Sa vie n'était pas simple. Et malgré tout elle voulait l'ordonner de façon à convaincre le père qu'elle ne contenait pas en germe un athéisme de conviction. Les circonstances avaient fait d'elle une révoltée, non une criminelle, et si elle avait été marquée à la fleur de lys, c'est qu'on l'avait prise pour une réformée. Elle le lui expliqua.

– Pourquoi ne vous êtes-vous pas disculpée, refusant de vous laisser assimiler à une hérétique ? Ne serait-ce que pour échapper à ce supplice infâme ?

Il lui fallut raconter qu'elle se cachait, qu'elle ne pouvait révéler qui elle était, que la police du roi avait mis sa tête à prix... Il y avait aussi son enfant qui était restée abandonnée dans la forêt, attachée à un arbre... C'était compliqué. Elle avait été chef de guerre : la Révoltée du Poitou. Il écoutait sans paraître ému et, chose curieuse, il reçut froidement l'aveu qu'elle lui fit d'avoir tué deux

fois de sa propre main. Elle avait égorgé le Grand Coerse qui menaçait la vie de son enfant, et elle avait fait trancher la tête de Montadour... Il négligea d'un geste de la main. Mais il s'attardait sur la moralité de sa vie : la luxure, l'adultère, maintes fois elle avait trompé son époux...

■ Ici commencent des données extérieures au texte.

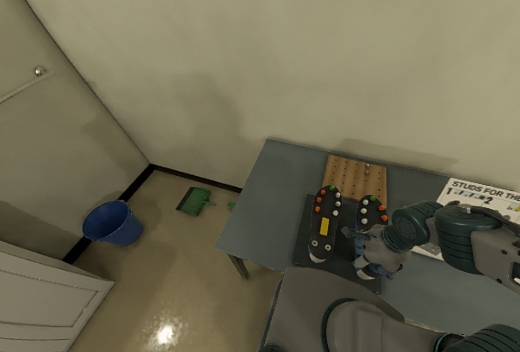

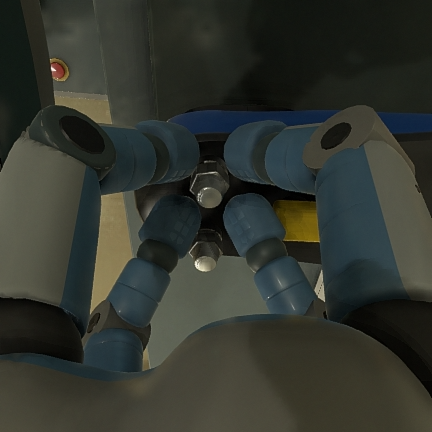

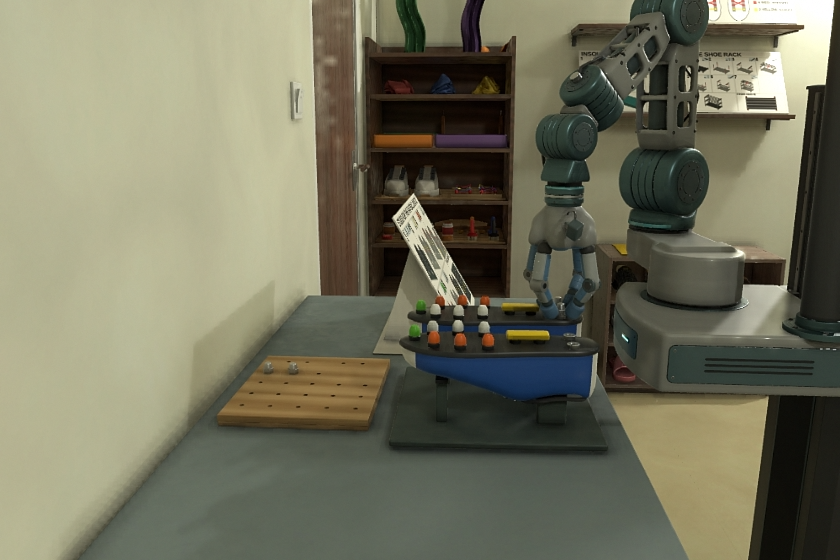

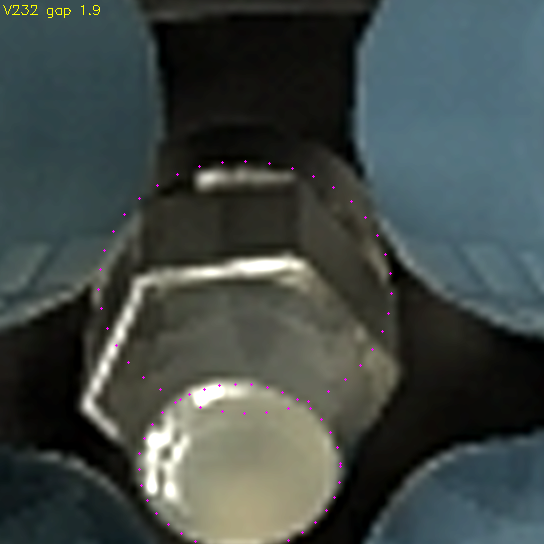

– Je le croyais mort, père !...

– Et la vertu de pureté ? Vous en faites bien fi, ce me semble, ma fille !...

Elle eut envie de hausser les épaules, de lui dire : « C'est sans importance. »

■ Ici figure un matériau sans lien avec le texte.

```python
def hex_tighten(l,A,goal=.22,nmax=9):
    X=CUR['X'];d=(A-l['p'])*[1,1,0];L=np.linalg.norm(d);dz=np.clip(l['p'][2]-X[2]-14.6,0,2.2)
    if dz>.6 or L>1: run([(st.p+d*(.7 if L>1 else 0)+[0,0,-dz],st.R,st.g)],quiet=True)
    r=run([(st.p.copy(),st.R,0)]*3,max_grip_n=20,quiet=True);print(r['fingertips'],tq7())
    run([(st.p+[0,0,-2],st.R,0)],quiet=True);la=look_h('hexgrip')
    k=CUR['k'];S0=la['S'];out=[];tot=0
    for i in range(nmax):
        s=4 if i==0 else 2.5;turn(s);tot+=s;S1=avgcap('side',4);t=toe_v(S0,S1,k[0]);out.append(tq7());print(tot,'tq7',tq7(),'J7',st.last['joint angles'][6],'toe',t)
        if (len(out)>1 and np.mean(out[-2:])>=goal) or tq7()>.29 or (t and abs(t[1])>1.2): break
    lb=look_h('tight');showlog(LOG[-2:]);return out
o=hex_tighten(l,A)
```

Elle s'embrouillait... Comme tout cela était loin. Une autre vie, un autre monde !

Elle dégageait de ce fatras une sensation d'horreur et d'impuissance et, par contraste, montait en elle un soulagement inexprimable à l'idée qu'elle se trouvait maintenant libre, aimée, protégée sur la terre d'Amérique.

Elle n'était plus seule à se débattre contre les séculaires oppressions. Un homme l'aimait. Il l'avait emmenée à l'écart de la cruauté des humains, il avait édifié autour d'elle des remparts, que les forces en présence dans le Nouveau Monde n'étaient plus déjà en état de renverser facilement, dans quelques jours il reviendrait...

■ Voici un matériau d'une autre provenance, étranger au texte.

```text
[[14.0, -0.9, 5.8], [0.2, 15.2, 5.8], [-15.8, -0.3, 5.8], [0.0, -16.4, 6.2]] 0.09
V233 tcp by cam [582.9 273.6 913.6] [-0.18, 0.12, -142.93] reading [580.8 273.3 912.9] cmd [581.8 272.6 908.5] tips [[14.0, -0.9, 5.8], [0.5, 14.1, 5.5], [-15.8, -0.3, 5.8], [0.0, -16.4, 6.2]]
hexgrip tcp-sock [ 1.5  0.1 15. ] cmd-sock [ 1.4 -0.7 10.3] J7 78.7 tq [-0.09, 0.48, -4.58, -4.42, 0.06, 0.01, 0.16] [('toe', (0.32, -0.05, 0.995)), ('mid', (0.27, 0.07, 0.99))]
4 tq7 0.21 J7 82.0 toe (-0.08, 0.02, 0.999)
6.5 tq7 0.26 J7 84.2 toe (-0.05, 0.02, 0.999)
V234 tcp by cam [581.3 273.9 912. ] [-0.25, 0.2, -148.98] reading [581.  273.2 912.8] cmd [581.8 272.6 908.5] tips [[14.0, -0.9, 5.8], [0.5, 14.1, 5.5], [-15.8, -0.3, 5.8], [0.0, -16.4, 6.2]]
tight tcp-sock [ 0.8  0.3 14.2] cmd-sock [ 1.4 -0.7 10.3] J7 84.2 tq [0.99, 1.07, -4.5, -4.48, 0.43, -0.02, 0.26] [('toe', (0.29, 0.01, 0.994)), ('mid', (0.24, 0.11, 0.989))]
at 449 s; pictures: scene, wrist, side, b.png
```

– Ah ! Comprenez, Merwin, nous pouvons enfin vivre heureux, libres de nous-mêmes, de nos convictions et de nos préférences... Je vous en prie... Laissez-nous vivre ! Laissez-nous vivre !...

– Ma fille, n'oubliez pas que vous êtes ici pour vous accuser de vos fautes et non pour vous chercher des excuses... et des alliances. (Il conclut.)... tout au long de votre vie, vous avez voulu ignorer, par faiblesse, étourderie ou découragement, les enseignements de l'Église qui vous recommandaient d'être vertueuse et chaste. Cependant, je vous absoudrai car Jésus fut indulgent à la femme adultère, il fut indulgent à la pécheresse qui vint à lui, par amour, répandre un flacon de parfum sur ses pieds.

« À l'exemple de sainte Marie-Madeleine, sachez pleurer parfois au pied de la croix pour la rémission des péchés du monde. Dans cet esprit, je vous prie de réciter votre acte de contrition.